Monday, September 10, 2018

Assisted Solo review: An affectionate and surreal dance about elderly care

Philip Connaughton's absorbing new production features an appearance by his mother, who suffers from dementia. Photo: Ste Murray 


Project Arts Centre (Upstairs), Dublin Fringe Festival 
Sep 8-15

My review of Assisted Solo by Philip Connaughton coming up just as soon as my ex-boyfriend is a gynaecologist ...


Three dancers, stunning and knowing, extend and step as if invisible to each other. So begins Company Philip Connaughton’s absorbing new production about perfection, in which the choreographer’s radiant mother Madelaine, a woman suffering from advanced dementia, appears on film.

Choreographed in collaboration with the company, Connaughton’s own solo sees him spin elegantly one second and cheekily wag his finger the next. Comic touches lighten a serious subject, as if in a stealthy tragicomedy.

Dissonance may be slyly present at first, in the conflict patterns of Emily NĂ­ Bhroin’s excellent costuming, but it’s eventually domineering, in an aching solo by Magali Caillet-Gajan that is at once resolute and confused, ending with her trapped by ordinary objects. Everyday life is transformed into something more difficult.  

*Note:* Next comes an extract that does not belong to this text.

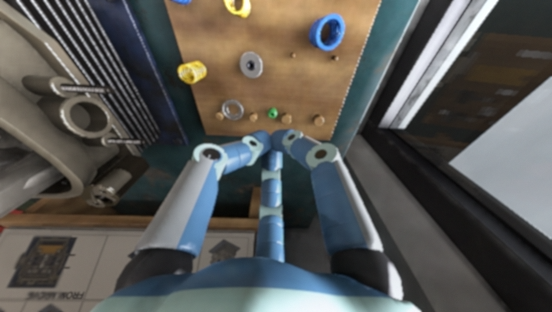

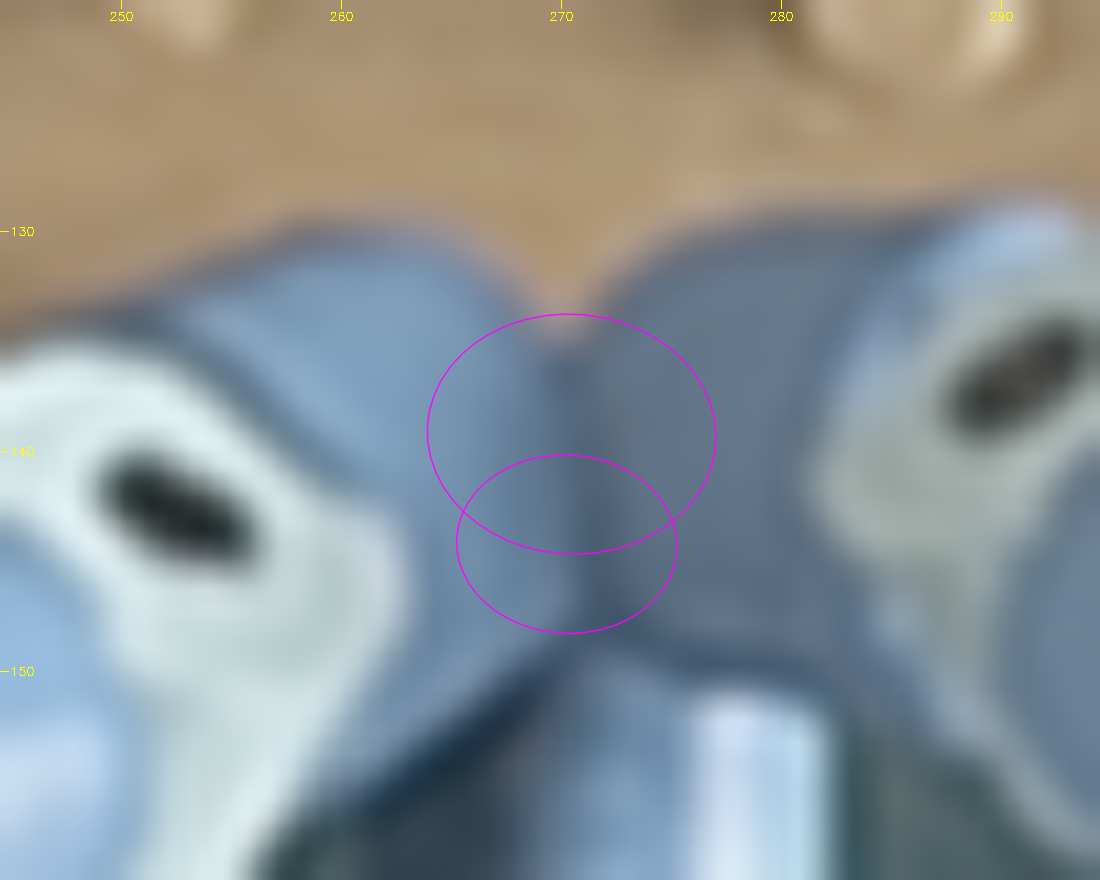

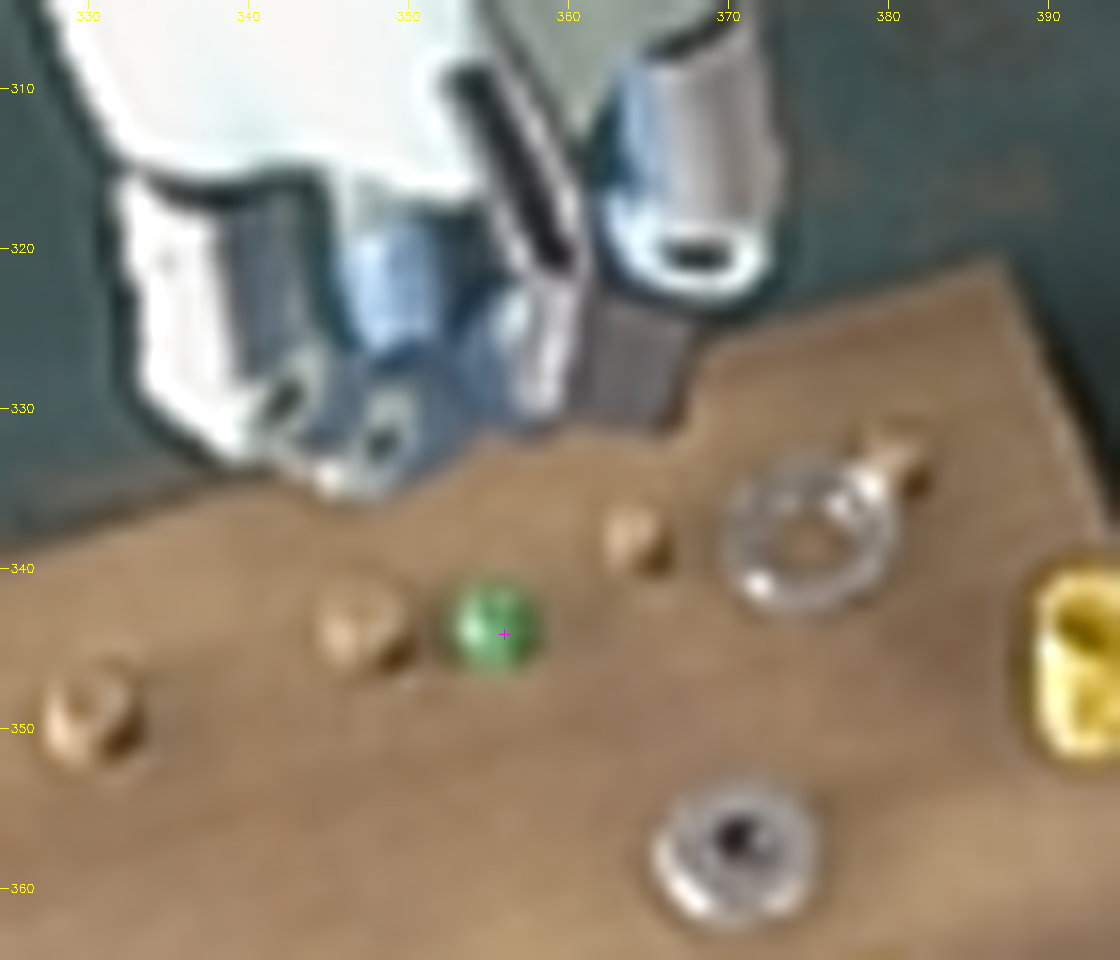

In humorous and absurd leaps, Connaughton’s production shows a gay man’s sexual fantasies (Lucia Kickham creates a grinning life-size Popeye) interrupted by new duties looking after his mother. His movement shows added signs of pressure. 

Though it feels over-choreographed in parts, this affectionate and surreal dance about elderly care challenges perceptions about the ageing body. “Would you like to dance?” someone asks Madeline. All that's needed is someone to show the way.